Sumber : Syarah Riyadhusshalihin
Syekh Shaleh al-'Utsaimin
Alih Bahasa : Idrus Abidin.
Yaitu peringatan agar tidak mengikuti bid'ahnya atau
kefasikannya serta hal-hal yang sedemikian rupa. Di sini terdapat ayat-ayat dan
hadits-hadits yang ada pada bab sebelumnya.
[1]1572. وَعَن عَائِشَة رَضِيَ اللهُ عَنهَا قََالَت : قَالَ رَسُولُ
اللهِ صَلَّى اللهُ عَلَيهِ وَسَلَّمَ : لَا تَسُبُّوا الأََموَاتِ فَإِنَّهُم قَد
أَفضَوا إِلَى مَا قَدَّموا". رواه البخاري.

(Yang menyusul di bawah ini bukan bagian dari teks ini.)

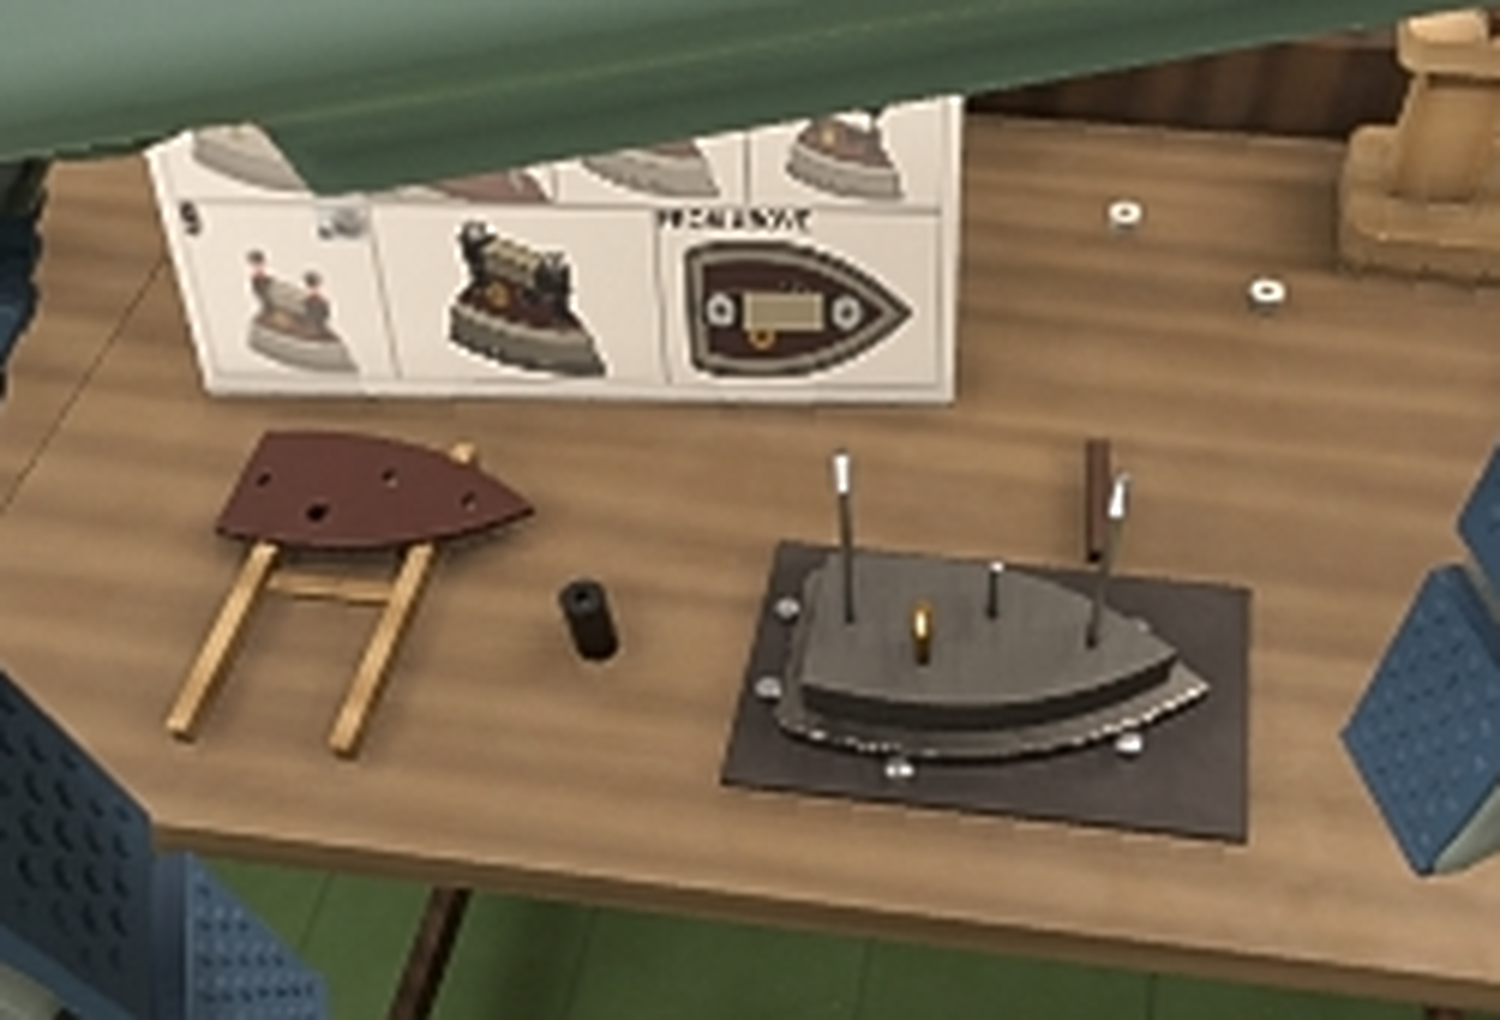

1572 – Dari Aisyah Radiyallahu
Anha ia berkata : Rasulullah saw bersabda, "Janganlah kalian mencaci maki
mayat, karena mereka telah menemukan apa yang mereka telah lakukan".
(HR.Bukhari).
PENJELASAN.
Penulis Rahimahullah
berkata dalam kitabnya Riyadhusshalihin : Bab tentang haramnya mencela mayat
tanpa alasan yang dibenarkan atau karena adanya maslahat syari'ah.
Mayat adalah para mayat dari kalangan kaum muslimin. Adapun
mayat orang kafir maka mereka tidaklah memiliki kehormatan, kecuali jika ada
orang yang masih hidup merasa disakiti ketika mencela mereka, terutama kaum
kerabatnya, maka ketika itu ia tidak boleh dicela. Tetapi jika tidak ada
masalah maka tidak ada kehormatan baginya. inilah makna yang dibsebutkan oleh
penulis rahimahullah : "Tanpa alasan yang benar". Karena kita
mempunyai hak untuk menghina mayat orang kafir yang telah menyakiti kaum muslimin,
memerangi mereka dan berusaha merusak agama mereka.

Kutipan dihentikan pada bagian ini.